Author: Harvey Shapiro
Publisher: John Wiley & Sons
Published: 2018-05-08
Total Pages: 639
ISBN-13: 1118966678
DOWNLOAD EBOOKIn this comprehensive, multidisciplinary volume, experts from a wide range fields explore violence in education’s different forms, contributing factors, and contextual nature. With contributions from noted experts in a wide-range of scholarly and professional fields, The Wiley Handbook on Violence in Education offers original research and essays that address the troubling issue of violence in education. The authors show the different forms that violence takes in educational contexts, explore the factors that contribute to violence, and provide innovative perspectives and approaches for prevention and response. This multidisciplinary volume presents a range of rigorous research that examines violence from both micro- and macro- approaches. In its twenty-nine chapters, this comprehensive volume’s fifty-nine contributors, representing thirty-three universities from the United States and six other countries, examines violence’s distinctive forms and contributing factors. This much-needed volume: Addresses the complexities of violence in education with essays from experts in the fields of sociology, psychology, criminology, education, disabilities studies, forensic psychology, philosophy, and critical theory Explores the many forms of school violence including physical, verbal, linguistic, social, legal, religious, political, structural, and symbolic violence Reveals violence in education’s stratified nature in order to achieve a deeper understanding of the problem Demonstrates how violence in education is deeply situated in schools, communities, and the broader society and culture Offers new perspectives and proposals for prevention and response The Wiley Handbook on Violence in Education is designed to help researchers, educators, policy makers, and community leaders understand violence in educational settings and offers innovative, effective approaches to this difficult challenge.

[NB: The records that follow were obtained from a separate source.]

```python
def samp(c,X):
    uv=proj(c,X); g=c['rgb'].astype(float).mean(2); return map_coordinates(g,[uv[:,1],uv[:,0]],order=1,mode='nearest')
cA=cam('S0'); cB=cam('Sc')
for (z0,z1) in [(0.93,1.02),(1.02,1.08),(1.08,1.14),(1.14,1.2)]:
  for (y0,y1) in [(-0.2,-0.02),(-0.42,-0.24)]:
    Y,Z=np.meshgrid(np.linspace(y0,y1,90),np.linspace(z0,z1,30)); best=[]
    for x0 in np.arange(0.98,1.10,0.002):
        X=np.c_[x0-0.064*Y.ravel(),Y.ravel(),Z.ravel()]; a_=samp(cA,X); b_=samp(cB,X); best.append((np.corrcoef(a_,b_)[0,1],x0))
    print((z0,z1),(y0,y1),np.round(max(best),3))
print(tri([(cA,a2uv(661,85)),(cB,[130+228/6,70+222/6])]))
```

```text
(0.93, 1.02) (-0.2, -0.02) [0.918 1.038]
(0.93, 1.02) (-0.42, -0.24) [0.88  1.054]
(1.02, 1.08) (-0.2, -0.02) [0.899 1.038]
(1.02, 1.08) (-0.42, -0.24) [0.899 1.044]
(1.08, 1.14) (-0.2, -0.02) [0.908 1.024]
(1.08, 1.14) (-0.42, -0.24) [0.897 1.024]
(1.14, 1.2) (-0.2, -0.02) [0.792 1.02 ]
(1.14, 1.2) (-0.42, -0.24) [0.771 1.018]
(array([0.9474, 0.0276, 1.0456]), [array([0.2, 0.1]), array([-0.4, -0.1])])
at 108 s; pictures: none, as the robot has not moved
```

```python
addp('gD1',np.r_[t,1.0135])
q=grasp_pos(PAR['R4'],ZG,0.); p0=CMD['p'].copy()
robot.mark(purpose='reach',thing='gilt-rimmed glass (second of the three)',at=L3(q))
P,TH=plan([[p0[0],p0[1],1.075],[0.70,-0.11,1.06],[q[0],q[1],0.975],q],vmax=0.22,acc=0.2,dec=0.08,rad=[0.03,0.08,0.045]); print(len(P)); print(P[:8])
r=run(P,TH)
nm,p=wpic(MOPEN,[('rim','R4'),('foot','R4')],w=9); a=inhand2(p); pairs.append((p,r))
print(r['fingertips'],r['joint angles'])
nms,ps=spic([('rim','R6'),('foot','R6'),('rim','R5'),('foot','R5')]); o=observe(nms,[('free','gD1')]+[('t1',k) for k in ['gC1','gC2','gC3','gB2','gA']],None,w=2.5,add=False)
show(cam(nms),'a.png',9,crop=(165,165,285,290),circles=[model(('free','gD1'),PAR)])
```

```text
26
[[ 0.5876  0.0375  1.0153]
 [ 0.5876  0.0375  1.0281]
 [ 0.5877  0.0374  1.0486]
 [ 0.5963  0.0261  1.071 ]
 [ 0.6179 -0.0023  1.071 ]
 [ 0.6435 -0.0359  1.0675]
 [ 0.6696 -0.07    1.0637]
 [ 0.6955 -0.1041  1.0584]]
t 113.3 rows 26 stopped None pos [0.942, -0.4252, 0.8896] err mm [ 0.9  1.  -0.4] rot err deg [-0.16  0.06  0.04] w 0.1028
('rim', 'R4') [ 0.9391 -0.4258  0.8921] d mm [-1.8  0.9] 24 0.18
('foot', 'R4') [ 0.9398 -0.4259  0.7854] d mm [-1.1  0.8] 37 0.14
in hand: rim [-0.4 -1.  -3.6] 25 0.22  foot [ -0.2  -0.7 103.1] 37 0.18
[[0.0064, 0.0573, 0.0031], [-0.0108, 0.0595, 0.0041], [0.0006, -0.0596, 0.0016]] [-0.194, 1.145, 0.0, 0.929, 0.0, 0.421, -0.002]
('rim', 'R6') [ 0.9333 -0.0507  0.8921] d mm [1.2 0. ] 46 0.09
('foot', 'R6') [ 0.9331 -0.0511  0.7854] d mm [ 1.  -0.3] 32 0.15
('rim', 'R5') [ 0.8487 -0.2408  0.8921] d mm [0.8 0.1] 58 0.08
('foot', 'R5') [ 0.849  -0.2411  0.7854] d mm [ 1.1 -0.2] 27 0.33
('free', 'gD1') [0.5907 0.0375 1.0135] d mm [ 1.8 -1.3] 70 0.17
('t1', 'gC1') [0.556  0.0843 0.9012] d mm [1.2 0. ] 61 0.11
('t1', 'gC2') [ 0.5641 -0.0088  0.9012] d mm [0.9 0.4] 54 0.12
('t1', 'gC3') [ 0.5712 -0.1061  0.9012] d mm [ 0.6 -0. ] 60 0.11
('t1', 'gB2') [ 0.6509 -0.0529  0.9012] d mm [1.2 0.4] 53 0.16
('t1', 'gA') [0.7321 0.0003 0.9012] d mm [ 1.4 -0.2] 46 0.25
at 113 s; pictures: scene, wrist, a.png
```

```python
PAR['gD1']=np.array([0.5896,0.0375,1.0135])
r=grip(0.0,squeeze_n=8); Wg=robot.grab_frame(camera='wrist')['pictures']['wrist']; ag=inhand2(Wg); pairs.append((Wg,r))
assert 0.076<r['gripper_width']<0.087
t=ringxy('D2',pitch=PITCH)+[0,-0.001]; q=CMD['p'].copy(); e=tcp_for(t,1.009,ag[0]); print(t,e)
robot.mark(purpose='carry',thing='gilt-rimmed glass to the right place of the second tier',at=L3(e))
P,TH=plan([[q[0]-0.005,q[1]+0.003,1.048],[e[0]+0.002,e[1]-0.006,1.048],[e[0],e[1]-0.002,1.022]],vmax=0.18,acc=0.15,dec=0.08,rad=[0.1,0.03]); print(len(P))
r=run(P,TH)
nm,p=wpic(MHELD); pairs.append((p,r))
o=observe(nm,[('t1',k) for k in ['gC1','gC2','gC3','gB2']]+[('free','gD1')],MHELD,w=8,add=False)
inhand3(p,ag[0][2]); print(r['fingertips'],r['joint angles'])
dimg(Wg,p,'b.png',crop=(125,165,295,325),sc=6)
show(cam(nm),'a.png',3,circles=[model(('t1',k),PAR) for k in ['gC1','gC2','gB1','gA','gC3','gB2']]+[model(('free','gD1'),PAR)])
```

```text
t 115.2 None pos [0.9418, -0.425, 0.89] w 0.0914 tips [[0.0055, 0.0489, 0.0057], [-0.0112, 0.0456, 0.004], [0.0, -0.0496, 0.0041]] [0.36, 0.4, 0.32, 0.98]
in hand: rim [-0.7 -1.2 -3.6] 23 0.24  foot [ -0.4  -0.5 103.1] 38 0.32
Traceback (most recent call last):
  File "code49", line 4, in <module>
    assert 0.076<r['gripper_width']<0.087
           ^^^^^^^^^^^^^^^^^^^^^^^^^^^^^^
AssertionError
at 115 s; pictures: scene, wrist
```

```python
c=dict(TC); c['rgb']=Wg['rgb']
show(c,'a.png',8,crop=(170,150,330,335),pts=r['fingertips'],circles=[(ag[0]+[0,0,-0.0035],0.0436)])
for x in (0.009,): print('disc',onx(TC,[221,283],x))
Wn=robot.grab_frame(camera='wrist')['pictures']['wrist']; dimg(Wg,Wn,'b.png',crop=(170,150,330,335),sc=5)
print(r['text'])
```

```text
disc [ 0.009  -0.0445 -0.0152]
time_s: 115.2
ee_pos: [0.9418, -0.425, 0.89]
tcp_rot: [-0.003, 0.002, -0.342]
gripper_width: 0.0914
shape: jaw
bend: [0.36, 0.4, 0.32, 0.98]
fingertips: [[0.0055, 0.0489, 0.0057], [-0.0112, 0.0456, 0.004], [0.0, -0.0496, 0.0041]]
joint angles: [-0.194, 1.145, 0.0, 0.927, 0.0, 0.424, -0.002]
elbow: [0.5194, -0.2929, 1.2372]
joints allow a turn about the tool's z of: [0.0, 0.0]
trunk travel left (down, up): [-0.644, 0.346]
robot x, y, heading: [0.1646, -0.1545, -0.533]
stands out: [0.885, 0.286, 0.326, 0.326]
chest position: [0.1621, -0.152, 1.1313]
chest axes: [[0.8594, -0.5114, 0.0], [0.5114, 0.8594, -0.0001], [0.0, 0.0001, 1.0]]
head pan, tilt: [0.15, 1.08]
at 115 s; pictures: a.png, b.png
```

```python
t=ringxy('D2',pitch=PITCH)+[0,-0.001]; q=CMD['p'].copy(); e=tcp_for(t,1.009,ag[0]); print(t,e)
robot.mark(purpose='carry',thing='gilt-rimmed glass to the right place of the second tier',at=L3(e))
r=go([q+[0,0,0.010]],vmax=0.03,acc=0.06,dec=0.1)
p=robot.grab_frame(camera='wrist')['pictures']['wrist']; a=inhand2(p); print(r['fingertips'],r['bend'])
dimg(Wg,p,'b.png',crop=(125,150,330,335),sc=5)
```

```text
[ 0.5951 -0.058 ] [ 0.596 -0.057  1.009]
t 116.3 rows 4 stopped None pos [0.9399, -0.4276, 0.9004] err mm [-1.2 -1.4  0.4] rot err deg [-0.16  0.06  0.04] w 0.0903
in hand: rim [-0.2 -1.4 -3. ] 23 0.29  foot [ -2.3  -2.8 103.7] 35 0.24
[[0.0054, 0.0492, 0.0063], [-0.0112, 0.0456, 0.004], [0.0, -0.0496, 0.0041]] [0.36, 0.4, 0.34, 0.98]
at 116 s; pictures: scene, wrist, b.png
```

Author: William L. Lassiter
Publisher: Bloomsbury Publishing USA
Published: 2009-06-08
Total Pages: 246
ISBN-13: 0313353972
DOWNLOAD EBOOKA thorough overview of violence and crime in America's schools explores which solutions work and which don't, providing a framework for prevention at every level. Although it is major incidents like Columbine or Virginia Tech that grab the headlines, everyday occurrences of bullying, harassment, and physical intimidation in schools impact entire communities, driving kids out of public schools and destroying faith in public education. Preventing Violence and Crime in America's Schools: From Put-Downs to Lock-Downs provides educators, parents, law enforcement officials, and other youth-serving professionals with a unique perspective on the topic of school violence. More important, it offers solutions to the problems facing all schools when it comes to violence and safety. Two expert authors examine specifics relating to school violence, opportunities to prevent and intervene, and the importance of planning for a crisis. Most other books about school violence either highlight the research or highlight practitioner viewpoints. This revealing book presents both, balancing insights gained through real-world experiences with research on best practices. The result is a fuller understanding of the problem—understanding that will enable solutions.
Author:
Publisher:
Published: 2004
Total Pages: 20
ISBN-13:
DOWNLOAD EBOOKAuthor: Dana Goldstein
Publisher: Anchor
Published: 2015-08-04
Total Pages: 385
ISBN-13: 0345803620
DOWNLOAD EBOOKNEW YORK TIMES BESTSELLER • A groundbreaking history of 175 years of American education that brings the lessons of the past to bear on the dilemmas we face today—and brilliantly illuminates the path forward for public schools. “[A] lively account." —New York Times Book Review In The Teacher Wars, a rich, lively, and unprecedented history of public school teaching, Dana Goldstein reveals that teachers have been embattled for nearly two centuries. She uncovers the surprising roots of hot button issues, from teacher tenure to charter schools, and finds that recent popular ideas to improve schools—instituting merit pay, evaluating teachers by student test scores, ranking and firing veteran teachers, and recruiting “elite” graduates to teach—are all approaches that have been tried in the past without producing widespread change.
Author: Samantha Neiman
Publisher:
Published: 2009
Total Pages: 88
ISBN-13:
DOWNLOAD EBOOKAuthor: Ann Arnett Ferguson
Publisher: University of Michigan Press
Published: 2020-07-21
Total Pages: 293
ISBN-13: 047203782X
DOWNLOAD EBOOKBlack males are disproportionately "in trouble" and suspended from the nation’s school systems. This is as true now as it was when Ann Arnett Ferguson’s now classic Bad Boys was first published. Bad Boys offers a richly textured account of daily interactions between teachers and students in order to demonstrate how a group of eleven- and twelve-year-old males construct a sense of self under adverse circumstances. This new edition includes a foreword by Pedro A. Noguera, and an afterword and bibliographic essay by the author, all of which reflect on the continuing relevance of this work nearly two decades after its initial publication.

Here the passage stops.